Modified metformin as a more potent anticancer drug: Mitochondrial inhibition, redox signaling, antiproliferative effects and future EPR studies

Balaraman Kalyanaraman 1, Gang Cheng 1, Micael Hardy 2, Olivier Ouari 2, Adam Sikora 3, Jacek Zielonka 1, Michael B Dwinell 4
PMCID: PMC5680142  NIHMSID: NIHMS870229  PMID: 28429253

Abstract

Metformin, one of the most widely prescribed antidiabetic drugs in the world is being repurposed as a potential drug in cancer treatment. Epidemiological studies suggest that metformin exerts anticancer effects in diabetic patients with pancreatic cancer. However, at typical antidiabetic doses the bioavailability of metformin is presumably too low to exert antitumor effects.
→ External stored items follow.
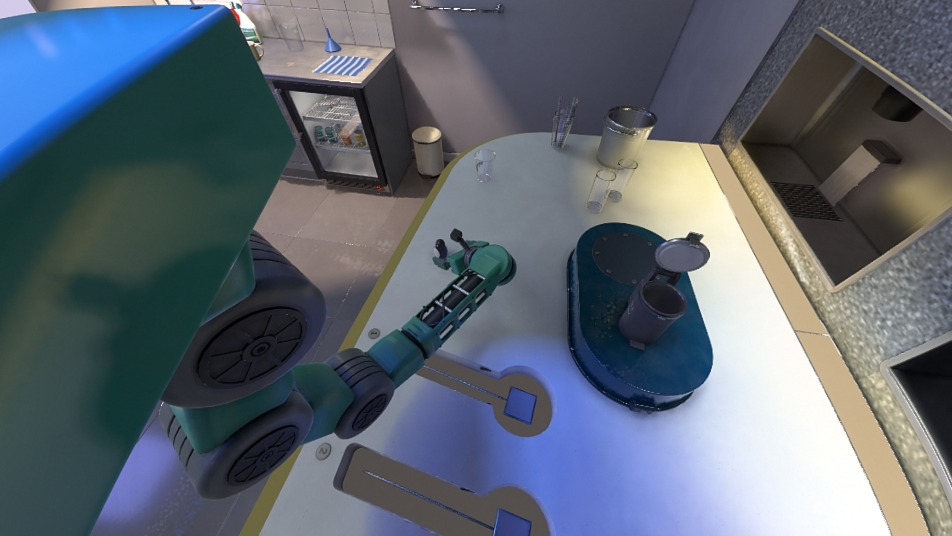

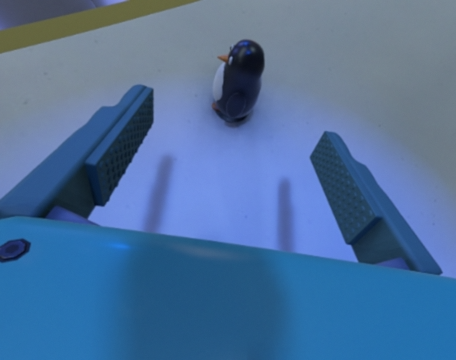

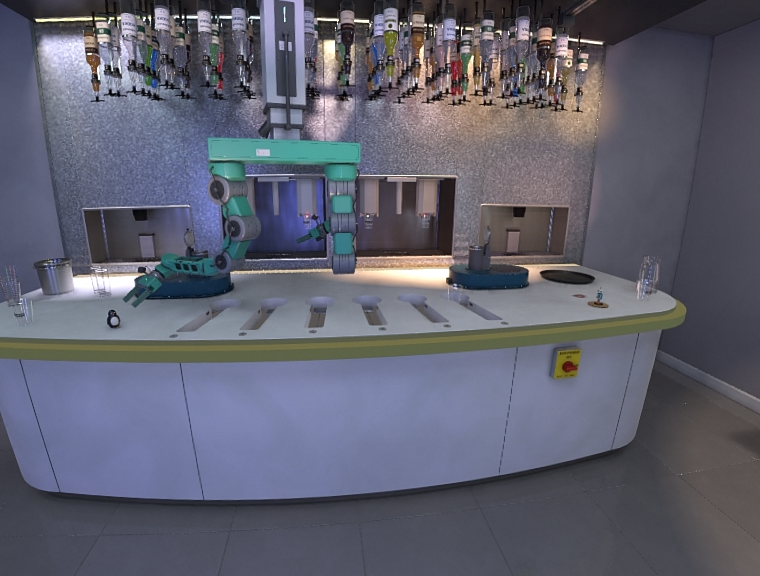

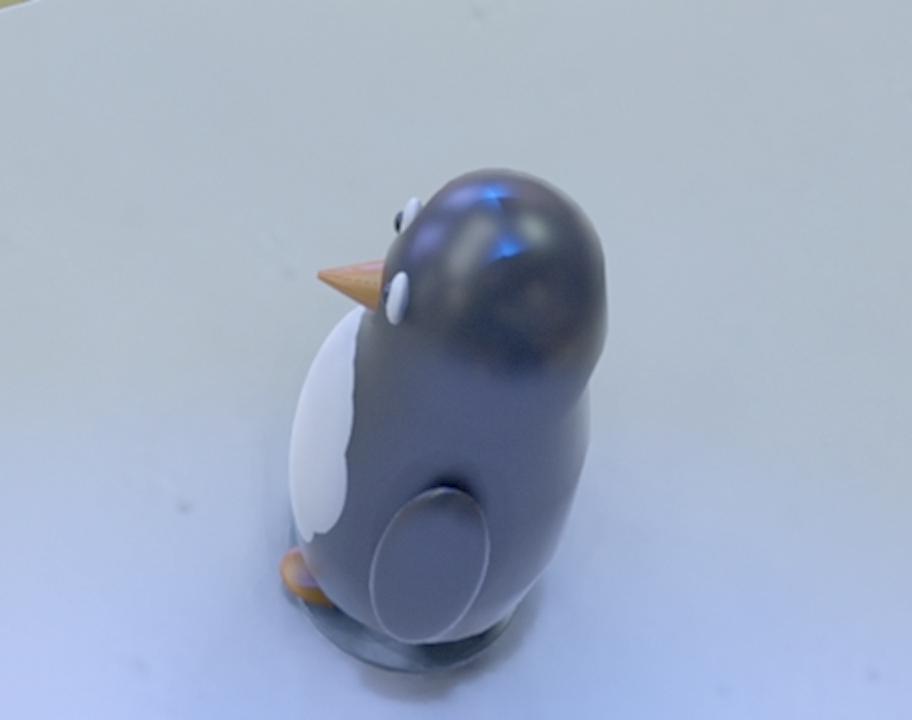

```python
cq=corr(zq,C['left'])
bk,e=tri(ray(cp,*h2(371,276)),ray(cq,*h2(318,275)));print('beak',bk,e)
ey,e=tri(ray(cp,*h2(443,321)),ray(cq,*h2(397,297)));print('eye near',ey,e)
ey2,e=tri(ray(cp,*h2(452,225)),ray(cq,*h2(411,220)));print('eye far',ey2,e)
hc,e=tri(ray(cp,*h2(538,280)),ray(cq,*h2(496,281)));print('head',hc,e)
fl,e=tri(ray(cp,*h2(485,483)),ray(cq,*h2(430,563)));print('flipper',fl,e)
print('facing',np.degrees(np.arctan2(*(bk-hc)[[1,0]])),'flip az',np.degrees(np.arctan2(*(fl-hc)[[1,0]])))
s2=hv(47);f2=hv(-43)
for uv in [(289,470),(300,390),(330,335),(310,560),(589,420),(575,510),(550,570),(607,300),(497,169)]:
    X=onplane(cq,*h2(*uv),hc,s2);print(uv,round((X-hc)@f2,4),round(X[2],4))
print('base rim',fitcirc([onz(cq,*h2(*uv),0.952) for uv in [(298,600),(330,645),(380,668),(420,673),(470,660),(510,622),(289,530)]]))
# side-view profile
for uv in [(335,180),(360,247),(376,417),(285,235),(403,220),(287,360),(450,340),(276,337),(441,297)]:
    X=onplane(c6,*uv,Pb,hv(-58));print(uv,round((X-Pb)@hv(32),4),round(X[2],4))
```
Thus, more potent analogs of metformin are needed in order to increase its anticancer efficacy. To this end, a new class of mitochondria-targeted metformin analogs (or mito-metformins) containing a positively-charged lipophilic triphenylphosphonium group, was synthesized and tested for their antitumor efficacy in pancreatic cancer cells. Results indicate that the lead compound, mito-metformin10, was nearly 1,000-fold more potent than metformin in inhibiting mitochondrial complex I activity, inducing reactive oxygen species (superoxide and hydrogen peroxide) that stimulate redox signaling mechanisms, including the activation of AMP kinase and inhibition of proliferation of pancreatic cancer cells. The potential use of the low-temperature EPR technique in assessing the role of mitochondrial complexes including complex I in tumor regression in response to metformin and mito-metformins in the in vivo setting is discussed.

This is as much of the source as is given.